Efek Malas Bersihkan Kotoran di Throttle Body Mobil, Aduh Ngeri Banget

Ryan Fasha - Minggu, 29 Desember 2019 | 22:00 WIB

Cukup semprotkan cairan cleaner ke throttle body (TB) (Ryan Fasha - )

GridOto.com - Idealnya, membersihkan throttle body (TB) dilakukan setiap 10.000 kilometer sekali atau 6 bulan pemakaian mobil.

Akan tetapi masih banyak pemilik mobil yang mengacuhkan untuk membersihkan throttle body.

Bila throttle body terlalu kotor dan malas dibersihkan berkala, akan ada akibat yang cukup serius.

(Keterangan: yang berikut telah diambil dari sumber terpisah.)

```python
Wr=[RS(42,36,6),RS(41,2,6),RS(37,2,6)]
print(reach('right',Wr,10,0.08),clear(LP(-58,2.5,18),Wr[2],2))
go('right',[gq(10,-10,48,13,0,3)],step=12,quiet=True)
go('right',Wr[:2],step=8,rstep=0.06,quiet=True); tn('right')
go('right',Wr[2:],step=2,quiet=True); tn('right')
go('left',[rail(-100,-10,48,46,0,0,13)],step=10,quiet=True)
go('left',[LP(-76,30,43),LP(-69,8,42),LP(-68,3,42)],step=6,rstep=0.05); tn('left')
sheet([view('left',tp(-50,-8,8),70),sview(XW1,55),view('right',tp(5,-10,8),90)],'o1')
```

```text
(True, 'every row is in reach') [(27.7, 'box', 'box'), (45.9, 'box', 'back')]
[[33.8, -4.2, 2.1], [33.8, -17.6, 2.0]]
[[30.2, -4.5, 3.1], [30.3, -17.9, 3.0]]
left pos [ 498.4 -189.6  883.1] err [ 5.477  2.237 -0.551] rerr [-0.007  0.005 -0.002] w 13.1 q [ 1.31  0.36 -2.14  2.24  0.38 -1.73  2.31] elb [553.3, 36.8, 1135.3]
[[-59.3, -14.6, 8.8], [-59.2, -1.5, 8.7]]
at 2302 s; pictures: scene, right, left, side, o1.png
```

Ini disampaikan oleh Didi Ahadi, Technical Service Pat Toyota-Astra Motor yang mengungkapkan bahwa kotoran di TB yang enggak dibersihkan akan menyebabkan masalah di mobil.

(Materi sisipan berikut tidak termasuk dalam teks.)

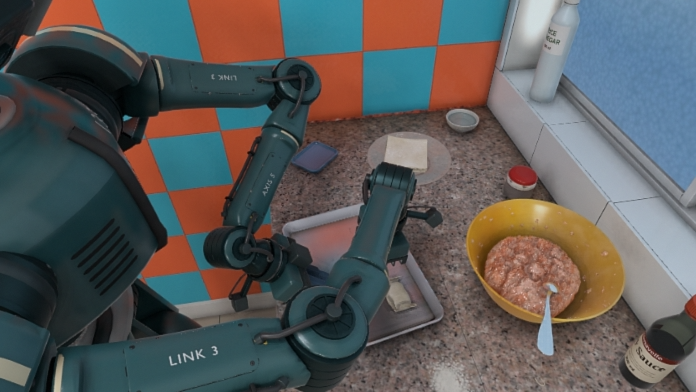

"Kalau efek paling ringan qdalah tarikan mobil menjadi kurang responsif karena kotoran di throttle body yang mengganggu aliran udara yang masuk ke silinder," buka Didi.

Ryan/GridOto.com
permukaan kepala piston ditumpuki kerak karbon

(Baca Juga: Bersihkan Throttle Body Sebelum Turing, Bagian Ini Jangan Disemprot!)

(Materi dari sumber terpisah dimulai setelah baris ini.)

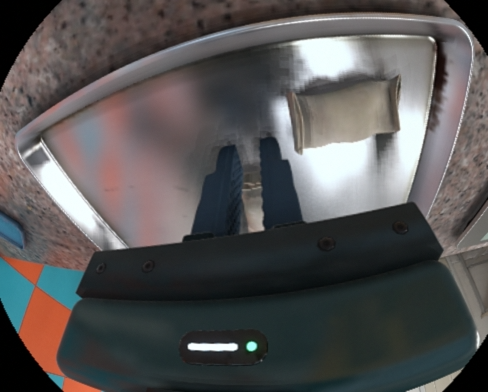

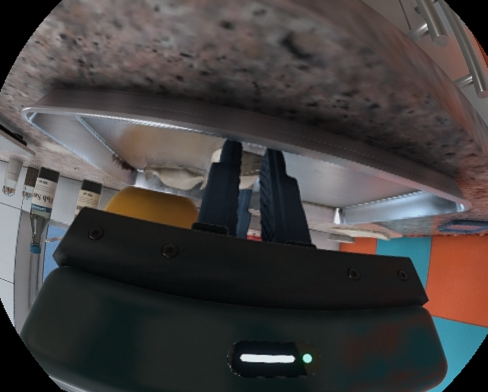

"Selain itu, throttle body yang enggak pernah dibersihkan juga akan mengganggu kinerja sensor TPS (Throttle Position Sensor) dan sensor lainnya," tambahnya.

Kotoran yang menempel di throttle body dan dibiarkan menumpuk bahkan bisa merusak bagian jeroan mesin.

Kotoran yang menempel bisa terisap ke mesin dan membuat bagian silinder menjadi cepat kotor bahkan menimbulkan kerak karbon.